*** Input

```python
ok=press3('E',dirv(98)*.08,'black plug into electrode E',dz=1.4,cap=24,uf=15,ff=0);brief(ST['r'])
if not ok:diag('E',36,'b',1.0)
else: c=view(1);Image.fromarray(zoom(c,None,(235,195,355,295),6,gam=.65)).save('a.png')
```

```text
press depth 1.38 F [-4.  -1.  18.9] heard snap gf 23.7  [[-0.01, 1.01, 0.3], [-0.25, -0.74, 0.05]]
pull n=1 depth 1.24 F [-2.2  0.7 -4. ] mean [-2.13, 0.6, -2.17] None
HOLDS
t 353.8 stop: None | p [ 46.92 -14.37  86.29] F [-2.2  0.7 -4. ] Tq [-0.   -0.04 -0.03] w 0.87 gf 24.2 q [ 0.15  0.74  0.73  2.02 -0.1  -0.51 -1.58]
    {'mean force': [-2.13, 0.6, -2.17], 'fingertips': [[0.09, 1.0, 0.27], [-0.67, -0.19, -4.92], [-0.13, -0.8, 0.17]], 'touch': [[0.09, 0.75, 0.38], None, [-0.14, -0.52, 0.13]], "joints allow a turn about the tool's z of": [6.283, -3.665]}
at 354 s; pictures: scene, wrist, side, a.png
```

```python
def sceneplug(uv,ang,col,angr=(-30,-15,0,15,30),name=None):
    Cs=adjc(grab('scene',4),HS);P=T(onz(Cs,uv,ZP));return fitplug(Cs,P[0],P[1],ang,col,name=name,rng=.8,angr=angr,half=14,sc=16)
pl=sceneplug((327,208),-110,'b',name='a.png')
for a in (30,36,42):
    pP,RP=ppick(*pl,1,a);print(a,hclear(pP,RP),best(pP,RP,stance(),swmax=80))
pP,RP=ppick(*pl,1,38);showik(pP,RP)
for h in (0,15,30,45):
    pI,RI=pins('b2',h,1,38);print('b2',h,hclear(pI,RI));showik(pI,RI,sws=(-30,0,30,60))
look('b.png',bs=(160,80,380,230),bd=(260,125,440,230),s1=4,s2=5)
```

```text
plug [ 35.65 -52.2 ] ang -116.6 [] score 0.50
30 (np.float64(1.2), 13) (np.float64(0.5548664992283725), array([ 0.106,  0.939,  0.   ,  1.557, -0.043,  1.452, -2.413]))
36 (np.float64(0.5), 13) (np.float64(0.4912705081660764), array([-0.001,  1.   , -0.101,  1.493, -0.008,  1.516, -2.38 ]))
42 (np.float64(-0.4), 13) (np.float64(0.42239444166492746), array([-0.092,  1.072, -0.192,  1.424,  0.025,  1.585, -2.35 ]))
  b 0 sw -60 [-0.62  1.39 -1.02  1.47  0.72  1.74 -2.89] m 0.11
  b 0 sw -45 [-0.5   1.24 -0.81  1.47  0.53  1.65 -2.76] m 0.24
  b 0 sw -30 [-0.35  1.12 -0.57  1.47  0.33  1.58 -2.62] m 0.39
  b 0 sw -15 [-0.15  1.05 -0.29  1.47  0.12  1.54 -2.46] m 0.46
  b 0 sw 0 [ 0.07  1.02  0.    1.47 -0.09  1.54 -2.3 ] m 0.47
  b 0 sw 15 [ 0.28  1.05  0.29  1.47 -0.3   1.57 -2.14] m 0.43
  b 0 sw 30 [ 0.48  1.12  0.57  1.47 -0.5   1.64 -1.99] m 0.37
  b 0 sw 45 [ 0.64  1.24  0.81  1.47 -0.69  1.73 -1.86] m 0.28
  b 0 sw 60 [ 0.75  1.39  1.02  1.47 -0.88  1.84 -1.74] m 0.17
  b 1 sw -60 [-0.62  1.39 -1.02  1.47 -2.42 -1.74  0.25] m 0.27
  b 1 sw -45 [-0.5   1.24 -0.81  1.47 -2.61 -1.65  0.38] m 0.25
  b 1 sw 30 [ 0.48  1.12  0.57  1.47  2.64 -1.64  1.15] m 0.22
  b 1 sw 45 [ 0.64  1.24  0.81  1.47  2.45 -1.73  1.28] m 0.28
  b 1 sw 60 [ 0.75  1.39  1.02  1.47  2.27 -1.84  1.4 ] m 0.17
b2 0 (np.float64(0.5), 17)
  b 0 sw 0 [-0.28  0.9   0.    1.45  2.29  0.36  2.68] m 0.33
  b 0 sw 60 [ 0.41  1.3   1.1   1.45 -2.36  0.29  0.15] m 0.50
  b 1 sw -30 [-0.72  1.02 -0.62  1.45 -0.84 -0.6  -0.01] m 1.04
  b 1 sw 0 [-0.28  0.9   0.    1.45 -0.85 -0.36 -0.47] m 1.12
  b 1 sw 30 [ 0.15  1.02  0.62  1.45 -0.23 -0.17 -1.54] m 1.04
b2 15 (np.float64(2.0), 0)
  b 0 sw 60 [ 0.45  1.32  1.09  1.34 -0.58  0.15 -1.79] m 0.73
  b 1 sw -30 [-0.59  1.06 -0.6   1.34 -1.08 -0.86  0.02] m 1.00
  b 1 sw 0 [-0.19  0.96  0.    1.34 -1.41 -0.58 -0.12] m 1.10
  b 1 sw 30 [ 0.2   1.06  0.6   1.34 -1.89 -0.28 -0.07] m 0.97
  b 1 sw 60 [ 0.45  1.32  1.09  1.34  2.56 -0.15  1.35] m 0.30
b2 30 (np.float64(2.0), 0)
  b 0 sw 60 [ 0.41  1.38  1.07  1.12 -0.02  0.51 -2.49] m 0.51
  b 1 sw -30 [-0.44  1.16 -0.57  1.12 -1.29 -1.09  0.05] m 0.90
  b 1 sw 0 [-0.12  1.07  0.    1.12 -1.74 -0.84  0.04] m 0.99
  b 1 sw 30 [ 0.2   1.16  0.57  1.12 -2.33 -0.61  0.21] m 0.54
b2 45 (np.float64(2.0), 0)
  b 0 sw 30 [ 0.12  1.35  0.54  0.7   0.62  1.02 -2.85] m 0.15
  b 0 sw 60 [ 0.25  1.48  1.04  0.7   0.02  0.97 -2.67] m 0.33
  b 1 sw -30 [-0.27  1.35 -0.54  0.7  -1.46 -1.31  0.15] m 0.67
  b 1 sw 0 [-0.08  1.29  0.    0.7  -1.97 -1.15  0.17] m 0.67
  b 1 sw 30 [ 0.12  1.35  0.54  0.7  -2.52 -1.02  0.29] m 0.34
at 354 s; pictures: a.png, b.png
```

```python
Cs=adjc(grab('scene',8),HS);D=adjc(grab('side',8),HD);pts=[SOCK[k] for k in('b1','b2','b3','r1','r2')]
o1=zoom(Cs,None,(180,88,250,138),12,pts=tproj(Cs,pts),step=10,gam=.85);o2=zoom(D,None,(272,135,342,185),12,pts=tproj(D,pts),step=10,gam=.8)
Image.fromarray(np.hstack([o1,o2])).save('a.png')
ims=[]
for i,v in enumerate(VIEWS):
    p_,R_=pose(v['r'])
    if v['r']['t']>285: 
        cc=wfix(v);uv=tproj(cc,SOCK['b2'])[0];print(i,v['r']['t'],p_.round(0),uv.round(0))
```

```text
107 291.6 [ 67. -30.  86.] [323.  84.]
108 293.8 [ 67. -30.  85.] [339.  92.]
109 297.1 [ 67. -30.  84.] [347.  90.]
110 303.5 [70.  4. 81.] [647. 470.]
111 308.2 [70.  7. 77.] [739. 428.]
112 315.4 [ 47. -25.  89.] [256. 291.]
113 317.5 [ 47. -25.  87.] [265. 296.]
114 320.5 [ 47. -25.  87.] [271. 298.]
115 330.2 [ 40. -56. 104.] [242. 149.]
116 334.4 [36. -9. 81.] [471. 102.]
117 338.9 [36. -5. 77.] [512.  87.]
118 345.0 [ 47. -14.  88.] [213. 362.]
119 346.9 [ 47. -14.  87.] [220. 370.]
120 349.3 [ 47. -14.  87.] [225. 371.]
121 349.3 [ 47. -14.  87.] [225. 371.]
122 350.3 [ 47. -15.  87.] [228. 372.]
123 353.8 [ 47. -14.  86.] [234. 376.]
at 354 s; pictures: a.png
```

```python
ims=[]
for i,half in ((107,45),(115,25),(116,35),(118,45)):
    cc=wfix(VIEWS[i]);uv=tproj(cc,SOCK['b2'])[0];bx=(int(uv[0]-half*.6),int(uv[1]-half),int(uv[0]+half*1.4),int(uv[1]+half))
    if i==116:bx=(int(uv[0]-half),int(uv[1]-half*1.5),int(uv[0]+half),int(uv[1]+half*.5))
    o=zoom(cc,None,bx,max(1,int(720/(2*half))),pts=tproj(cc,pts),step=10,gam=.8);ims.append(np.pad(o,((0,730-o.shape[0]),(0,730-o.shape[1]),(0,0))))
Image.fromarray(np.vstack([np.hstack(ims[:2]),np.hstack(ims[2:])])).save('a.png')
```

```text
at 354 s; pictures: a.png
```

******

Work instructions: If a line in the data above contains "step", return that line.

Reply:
o1=zoom(Cs,None,(180,88,250,138),12,pts=tproj(Cs,pts),step=10,gam=.85);o2=zoom(D,None,(272,135,342,185),12,pts=tproj(D,pts),step=10,gam=.8)
    o=zoom(cc,None,bx,max(1,int(720/(2*half))),pts=tproj(cc,pts),step=10,gam=.8);ims.append(np.pad(o,((0,730-o.shape[0]),(0,730-o.shape[1]),(0,0))))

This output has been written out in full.